Was that understandable?

*
 
If you rely on things that don't work on Lion, then it's pretty simple, don't upgrade.

Edit : simsaladimbamba's suggestion looks good, I didn't know it worked on the latest iMacs. I'll be doing the same with a MBP soon.
 
My current iMac is running Snow Leopard OS 10.6.8. I was going to buy a new Mac but it would come with Lion. I have just worked out that upgrading all my non lion compatible apps will cost me just short of £2,000!

So I will have to hold on to my 'old' Mac unless someone out there can point me in the direction of a Roseta type workaround for Lion?

Sorry Apple but my purchase of a new iMac will have to wait.

Any suggestions?

Keeping apps up to date is a 'cost of doing business'. Not keeping apps up to date is a business risk... you may be living with bugs, you won't get great support etc.

Sounds like you've managed to save a packet over the years by keeping running off your old PowerPC based software (which must be at least 6 years old). It sucks that all that upgrading is now going to bite you to the tune of £2k, but really, what did you expect?

Maintaining old code is a cost and a business risk to Apple too... which is why they've ditched Rosetta. I'm sure they're making bigger savings from that decision than the profit they've lost through not selling you a computer.
 
Sorry Apple but my purchase of a new iMac will have to wait.

Any suggestions?
We all make those decisions, we need to figure out whether its fiscally viable to upgrade the hardware/software.
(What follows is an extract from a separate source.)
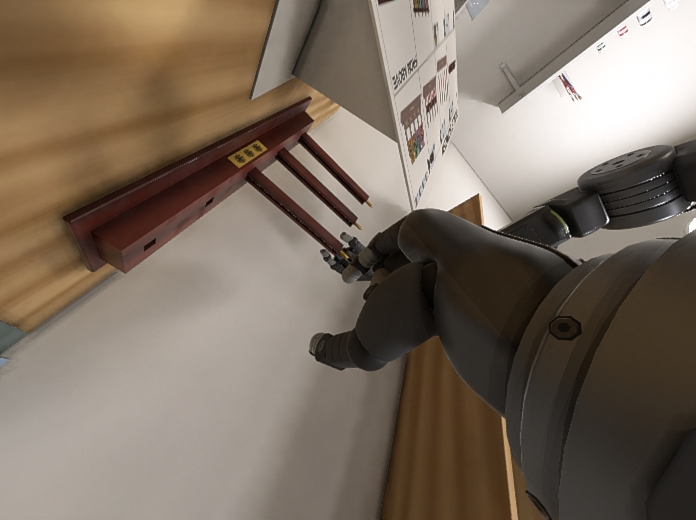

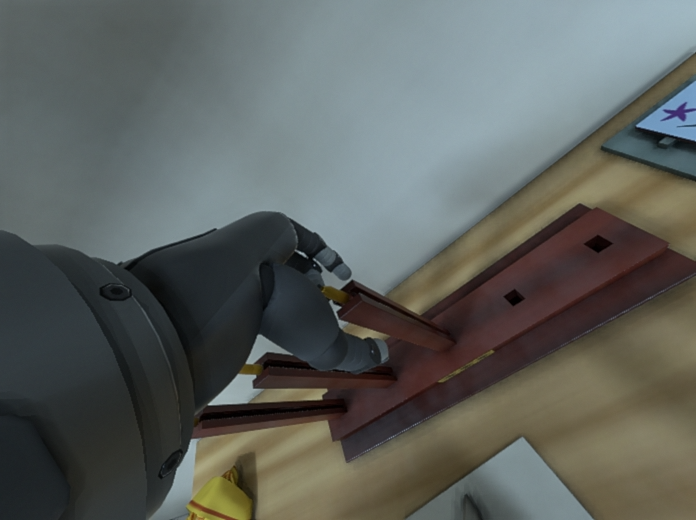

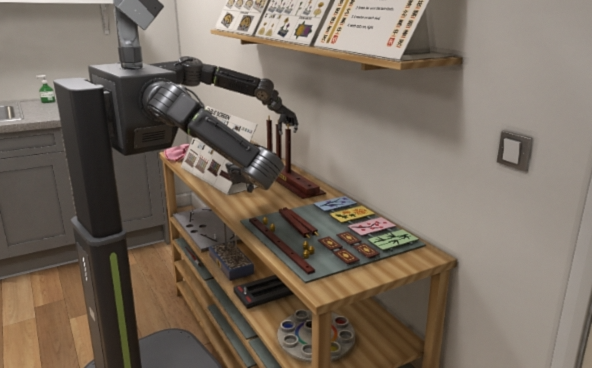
I'm down a couple of versions on my apps here and there.

Bottom line, if it still works, stick with it
 
Well, your options are:

1. Keep running the old version
  • Cheap
  • Easy
  • Security fixes for Snow Leopard will probably stop once Mountain Lion is released, so keeping your system secure will be more difficult
  • You may have compatibility problems when dealing with others using newer software
  • You'll be dependent on whatever old hardware you have or can lay hands on

2. Upgrade
  • You can take advantage of new features
  • You'll get regular updates and bug fixes
  • Expensive

Your other options are to find cheaper alternative software, which may be less functional.

Or you could switch to Windows, which would be more expensive in the short term, but Microsoft has a leave-no-one-behind approach to backwards compatibility. (You can still run most ten-year-old and many fifteen-year-old apps on a brand-new PC with the latest version of Windows.)
 
I got my MacBook Pro just before Lion came out, so that I could dual boot between 10.6 and 10.7 for this exact reason (although I rarely use Lion and keep it on an external). Unfortunately, if you want Lion (Mountain Lion soon), you'll have to keep your old machine for the ppc apps. I sympathize with the expense problem.
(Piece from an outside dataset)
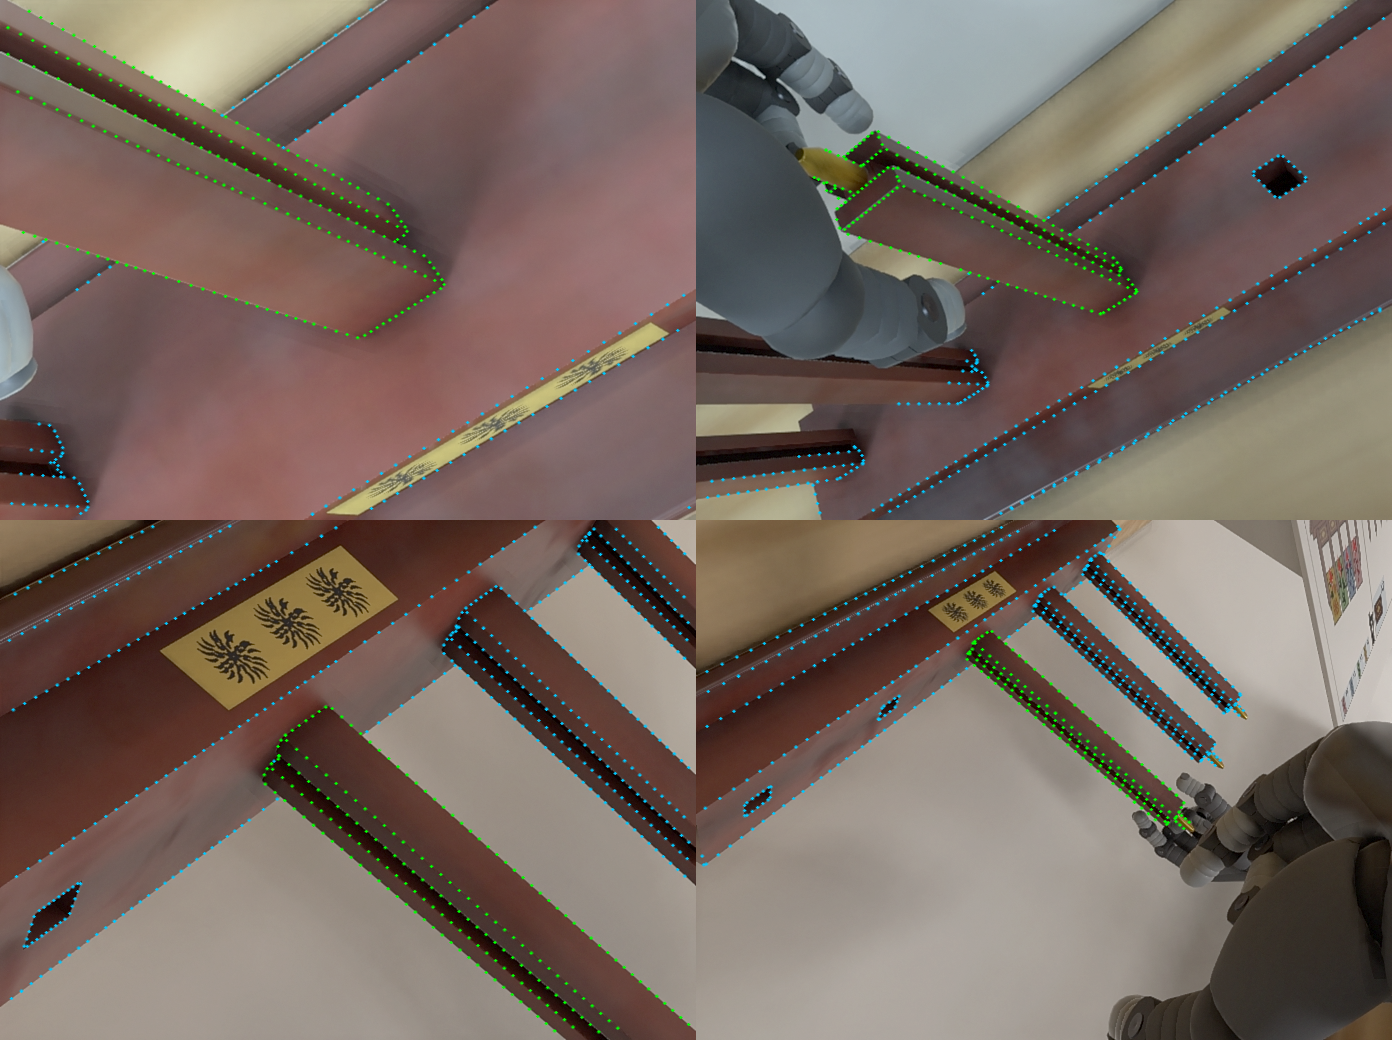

If there is a way to run Snow Leopard in a virtual machine on Lion, that might do the trick. But as far as I know, there is no simple way to do that—only "Rube Goldberg" methods.
 
It is quite easy, as posted in post #3.

Yes, I know how to do that, but aren't you going to have driver issues if you try to run it that way? I think the point is not just that Apple doesn't want you to install an old OS on a new machine, but that they don't provide drivers for the old OS making it almost impossible to run it properly.
 
Just use Parallels or VMware Fusion and install SL that way. When you get a new machine, just copy the folder to the new machine.
 
Yes, I know how to do that, but aren't you going to have driver issues if you try to run it that way? I think the point is not just that Apple doesn't want you to install an old OS on a new machine, but that they don't provide drivers for the old OS making it almost impossible to run it properly.
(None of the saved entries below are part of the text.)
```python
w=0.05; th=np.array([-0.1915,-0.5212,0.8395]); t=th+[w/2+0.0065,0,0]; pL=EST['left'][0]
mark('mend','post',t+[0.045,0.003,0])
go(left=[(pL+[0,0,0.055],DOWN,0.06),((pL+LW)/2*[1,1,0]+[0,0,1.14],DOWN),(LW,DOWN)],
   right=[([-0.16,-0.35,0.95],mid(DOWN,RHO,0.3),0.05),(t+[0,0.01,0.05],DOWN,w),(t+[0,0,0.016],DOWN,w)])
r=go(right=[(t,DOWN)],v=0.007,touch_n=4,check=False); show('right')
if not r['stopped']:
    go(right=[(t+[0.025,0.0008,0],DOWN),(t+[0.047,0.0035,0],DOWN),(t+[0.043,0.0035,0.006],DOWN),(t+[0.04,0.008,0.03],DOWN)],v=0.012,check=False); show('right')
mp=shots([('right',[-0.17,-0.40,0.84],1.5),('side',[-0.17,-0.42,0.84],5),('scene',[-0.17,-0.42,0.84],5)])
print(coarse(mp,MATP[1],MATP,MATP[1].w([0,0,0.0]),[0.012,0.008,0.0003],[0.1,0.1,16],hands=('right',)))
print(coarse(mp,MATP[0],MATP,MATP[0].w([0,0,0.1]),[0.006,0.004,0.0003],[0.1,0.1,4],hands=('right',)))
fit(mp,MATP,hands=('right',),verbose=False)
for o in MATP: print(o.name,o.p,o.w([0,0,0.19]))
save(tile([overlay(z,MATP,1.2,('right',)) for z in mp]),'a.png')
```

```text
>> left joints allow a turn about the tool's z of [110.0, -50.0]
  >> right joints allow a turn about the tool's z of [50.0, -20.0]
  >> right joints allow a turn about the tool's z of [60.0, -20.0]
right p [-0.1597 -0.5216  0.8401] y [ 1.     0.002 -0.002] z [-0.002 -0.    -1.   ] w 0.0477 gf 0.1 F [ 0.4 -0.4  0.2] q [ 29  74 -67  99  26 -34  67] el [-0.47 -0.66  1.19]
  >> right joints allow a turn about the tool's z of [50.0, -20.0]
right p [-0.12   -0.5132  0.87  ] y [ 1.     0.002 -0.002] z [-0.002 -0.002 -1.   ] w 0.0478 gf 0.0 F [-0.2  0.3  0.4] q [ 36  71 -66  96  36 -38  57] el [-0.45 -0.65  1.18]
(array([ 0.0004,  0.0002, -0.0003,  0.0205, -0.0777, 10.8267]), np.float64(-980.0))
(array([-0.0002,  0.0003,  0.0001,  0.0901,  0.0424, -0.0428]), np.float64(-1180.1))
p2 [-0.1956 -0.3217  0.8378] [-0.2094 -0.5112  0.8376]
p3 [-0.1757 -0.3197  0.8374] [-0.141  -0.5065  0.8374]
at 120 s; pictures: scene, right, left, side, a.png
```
If you have an early 2011 MBP, Mac OS X 10.6 Snow Leopard will have all the drivers. If you have the late 2011 MBP, it is the same, as evident by that link: [SUCCESS!]Late 2011 Macbook Pro with Snow Leopard
 
Get a windows PC and save yourself a headache.

I have a mac laptop with several programs that each cost $2500 or more. Of course I new this when buying the apps that they won't transfer to the next version of mac OS, since Apple always drops compatibility, whereas windows programs from a decade ago still work on the latest and greatest PC's.